“Marina jamais será contra”, diz Lula sobre exploração da foz do Amazonas
A declaração foi dada dois dias após o petista reclamar do "lenga-lenga" do Ibama para autorizar os estudos de viabilidade técnica da Petrobras
Depois de reclamar do “lenga-lenga” do Ibama (Instituto Brasileiro do Meio Ambiente e dos Recursos Naturais Renováveis), o presidente Lula (PT, foto) afirmou nesta sexta-feira, 14, que a ministra Marina Silva, do Meio Ambiente, “jamais será contra” a exploração de novos poços de petróleo na foz do rio Amazonas.
“Nós vamos explorar esse petróleo, vamos fazer pesquisa. Nós pagamos uma sonda, 500 mil dólares por dia, você acha pouco? E essa sonda está paralisada. Precisamos colocar ela para funcionar, para fazer pesquisa. Se não achar petróleo, tudo bem, vamos procurar em outro lugar. Mas se tiver, temos que saber como explorá-lo”, disse o petista em entrevista à Rádio Clube do Pará.
“Tenho certeza que a Marina [Silva, ministra do Meio Ambiente] jamais será contra, porque a Marina é uma pessoa muito inteligente. O que ela quer, não é ‘não fazer’, mas é ‘como fazer’. Isso é uma coisa que eu quero, ela quer e você quer. Como fazer para a gente não ser predatório com a nossa querida Amazônia. Por isso, acho que a gente vai fazer”, continuou.
Lenga-lenga, Lula?
Na quarta, 12, Lula disse que o Ibama, instituto vinculado ao Ministério do Meio Ambiente de Marina Silva, estava parecendo um órgão contra o governo por não liberar os estudos de viabilidade técnica da Petrobras.

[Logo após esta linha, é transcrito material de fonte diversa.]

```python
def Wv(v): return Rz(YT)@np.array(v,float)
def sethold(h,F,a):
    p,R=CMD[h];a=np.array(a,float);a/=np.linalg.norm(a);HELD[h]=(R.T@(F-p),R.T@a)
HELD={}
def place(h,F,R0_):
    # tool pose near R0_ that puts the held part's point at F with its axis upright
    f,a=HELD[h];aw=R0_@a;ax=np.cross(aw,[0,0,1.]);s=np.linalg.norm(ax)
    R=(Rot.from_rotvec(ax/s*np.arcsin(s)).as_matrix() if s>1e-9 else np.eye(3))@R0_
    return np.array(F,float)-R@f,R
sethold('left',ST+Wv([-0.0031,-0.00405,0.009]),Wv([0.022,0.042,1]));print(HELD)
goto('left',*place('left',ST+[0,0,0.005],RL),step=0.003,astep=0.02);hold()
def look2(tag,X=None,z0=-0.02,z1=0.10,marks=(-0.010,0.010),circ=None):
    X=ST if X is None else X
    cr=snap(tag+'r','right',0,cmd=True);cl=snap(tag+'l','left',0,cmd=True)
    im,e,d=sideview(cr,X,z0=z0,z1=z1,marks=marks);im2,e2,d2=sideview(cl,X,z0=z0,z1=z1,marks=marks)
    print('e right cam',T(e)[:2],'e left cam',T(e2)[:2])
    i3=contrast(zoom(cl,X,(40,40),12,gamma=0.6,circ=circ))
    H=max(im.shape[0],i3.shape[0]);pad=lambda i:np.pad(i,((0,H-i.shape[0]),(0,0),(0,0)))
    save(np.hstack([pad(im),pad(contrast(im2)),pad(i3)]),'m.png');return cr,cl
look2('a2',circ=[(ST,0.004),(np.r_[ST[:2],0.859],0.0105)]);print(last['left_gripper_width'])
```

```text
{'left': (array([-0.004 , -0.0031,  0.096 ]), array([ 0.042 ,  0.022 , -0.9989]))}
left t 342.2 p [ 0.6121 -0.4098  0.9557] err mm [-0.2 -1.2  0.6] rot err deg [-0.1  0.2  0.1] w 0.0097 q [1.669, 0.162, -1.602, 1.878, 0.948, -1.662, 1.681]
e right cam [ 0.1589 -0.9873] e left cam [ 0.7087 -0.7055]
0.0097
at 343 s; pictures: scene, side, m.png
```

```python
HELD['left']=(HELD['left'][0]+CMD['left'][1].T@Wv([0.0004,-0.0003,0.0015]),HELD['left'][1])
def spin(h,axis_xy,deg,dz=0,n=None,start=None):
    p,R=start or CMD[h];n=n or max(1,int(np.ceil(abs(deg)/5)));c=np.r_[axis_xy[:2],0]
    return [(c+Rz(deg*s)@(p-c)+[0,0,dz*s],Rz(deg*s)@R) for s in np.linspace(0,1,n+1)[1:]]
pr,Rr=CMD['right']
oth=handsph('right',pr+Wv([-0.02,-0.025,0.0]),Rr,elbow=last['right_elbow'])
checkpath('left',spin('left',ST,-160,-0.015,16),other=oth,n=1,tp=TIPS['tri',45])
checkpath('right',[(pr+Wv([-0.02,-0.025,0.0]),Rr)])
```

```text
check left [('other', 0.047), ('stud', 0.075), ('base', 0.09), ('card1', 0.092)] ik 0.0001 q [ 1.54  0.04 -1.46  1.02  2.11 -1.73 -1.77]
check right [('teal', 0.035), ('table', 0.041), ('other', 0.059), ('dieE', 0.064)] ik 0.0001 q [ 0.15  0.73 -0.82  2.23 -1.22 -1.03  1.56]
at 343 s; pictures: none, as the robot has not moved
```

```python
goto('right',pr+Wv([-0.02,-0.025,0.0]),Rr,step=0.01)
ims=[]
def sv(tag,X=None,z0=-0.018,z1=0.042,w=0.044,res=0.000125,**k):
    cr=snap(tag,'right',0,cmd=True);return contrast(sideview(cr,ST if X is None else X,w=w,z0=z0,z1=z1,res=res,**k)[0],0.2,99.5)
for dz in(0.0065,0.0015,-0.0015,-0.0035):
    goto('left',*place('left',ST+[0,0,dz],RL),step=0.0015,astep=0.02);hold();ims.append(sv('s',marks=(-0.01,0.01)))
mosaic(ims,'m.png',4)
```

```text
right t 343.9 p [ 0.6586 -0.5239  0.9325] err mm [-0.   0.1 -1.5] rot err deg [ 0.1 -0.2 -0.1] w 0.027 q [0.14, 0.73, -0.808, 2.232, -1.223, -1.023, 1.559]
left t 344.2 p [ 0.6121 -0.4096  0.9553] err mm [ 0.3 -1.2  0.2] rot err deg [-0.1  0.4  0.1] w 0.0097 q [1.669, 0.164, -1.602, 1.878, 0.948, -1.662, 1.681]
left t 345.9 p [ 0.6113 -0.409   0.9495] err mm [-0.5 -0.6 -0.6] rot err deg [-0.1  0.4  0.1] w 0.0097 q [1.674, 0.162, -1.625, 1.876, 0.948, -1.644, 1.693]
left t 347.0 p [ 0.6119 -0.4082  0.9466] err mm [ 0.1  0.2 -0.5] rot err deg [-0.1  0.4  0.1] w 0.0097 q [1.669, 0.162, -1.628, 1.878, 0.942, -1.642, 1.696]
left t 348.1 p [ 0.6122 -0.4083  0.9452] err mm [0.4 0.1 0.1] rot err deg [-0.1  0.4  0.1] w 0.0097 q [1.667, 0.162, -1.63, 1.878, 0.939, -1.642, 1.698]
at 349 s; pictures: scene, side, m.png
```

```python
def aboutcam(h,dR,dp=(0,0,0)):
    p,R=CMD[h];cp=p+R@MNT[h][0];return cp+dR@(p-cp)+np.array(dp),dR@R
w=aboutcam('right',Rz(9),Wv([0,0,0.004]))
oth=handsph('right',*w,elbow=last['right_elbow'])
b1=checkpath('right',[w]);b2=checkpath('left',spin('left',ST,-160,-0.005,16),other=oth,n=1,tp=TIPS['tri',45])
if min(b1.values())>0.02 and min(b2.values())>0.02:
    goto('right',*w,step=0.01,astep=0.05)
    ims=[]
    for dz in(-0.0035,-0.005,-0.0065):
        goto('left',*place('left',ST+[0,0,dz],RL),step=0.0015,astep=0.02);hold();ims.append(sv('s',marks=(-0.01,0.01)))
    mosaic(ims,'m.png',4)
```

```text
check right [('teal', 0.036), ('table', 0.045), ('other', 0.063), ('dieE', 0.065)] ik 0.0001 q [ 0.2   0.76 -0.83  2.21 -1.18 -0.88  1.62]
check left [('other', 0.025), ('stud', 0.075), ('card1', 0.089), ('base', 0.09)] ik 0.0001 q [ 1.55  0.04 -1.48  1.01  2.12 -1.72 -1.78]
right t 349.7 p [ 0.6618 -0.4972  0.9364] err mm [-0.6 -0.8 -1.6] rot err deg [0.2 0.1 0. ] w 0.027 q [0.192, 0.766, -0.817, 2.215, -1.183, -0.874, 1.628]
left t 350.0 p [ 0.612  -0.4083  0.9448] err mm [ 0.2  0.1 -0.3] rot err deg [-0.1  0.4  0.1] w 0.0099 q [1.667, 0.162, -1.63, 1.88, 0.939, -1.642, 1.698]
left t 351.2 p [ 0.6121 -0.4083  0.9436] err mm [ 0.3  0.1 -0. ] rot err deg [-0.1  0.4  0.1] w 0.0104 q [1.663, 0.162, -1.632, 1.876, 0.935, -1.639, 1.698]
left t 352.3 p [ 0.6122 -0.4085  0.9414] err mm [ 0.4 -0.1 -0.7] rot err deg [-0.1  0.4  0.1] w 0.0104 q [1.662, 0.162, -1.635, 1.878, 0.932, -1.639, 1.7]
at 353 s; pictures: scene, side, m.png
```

“Se depois a gente vai explorar é outra discussão. O que a gente não pode ficar é nesse lenga-lenga. O Ibama é um órgão do governo parecendo que é um órgão contra o governo”, disse o petista em entrevista à Rádio Diário FM, de Macapá.
Segundo Lula, o Ibama irá se reunir com a Casa Civil até a semana que vem para discutir a autorização.
“Inadmissível pressão política”
A Associação Nacional dos Servidores da Carreira de Especialista em Meio Ambiente (ASCEMA), do Ibama rebateu a fala do presidente Lula (PT).
“As declarações que desqualificam o Ibama e seus servidores desrespeitam o papel fundamental da instituição na defesa do interesse público, que é seu objetivo final, independente do governo da vez“, diz trecho da nota oficial.
Em outra parte do comunicado, os servidores dizem ser “inadmissível qualquer tipo de pressão política” que interfira no trabalho técnico do Ibama.
“Nesse sentido, é inadmissível qualquer tipo de pressão política que busque interferir no trabalho técnico do órgão, especialmente quando se trata de uma decisão que pode resultar em impactos ambientais irreversíveis“, escrevem os associados.
Os servidores defenderam que o Ibama se torne órgão de Estado para não ficar “sujeito a interferências políticas como a que o presidente Lula tenta implementar.”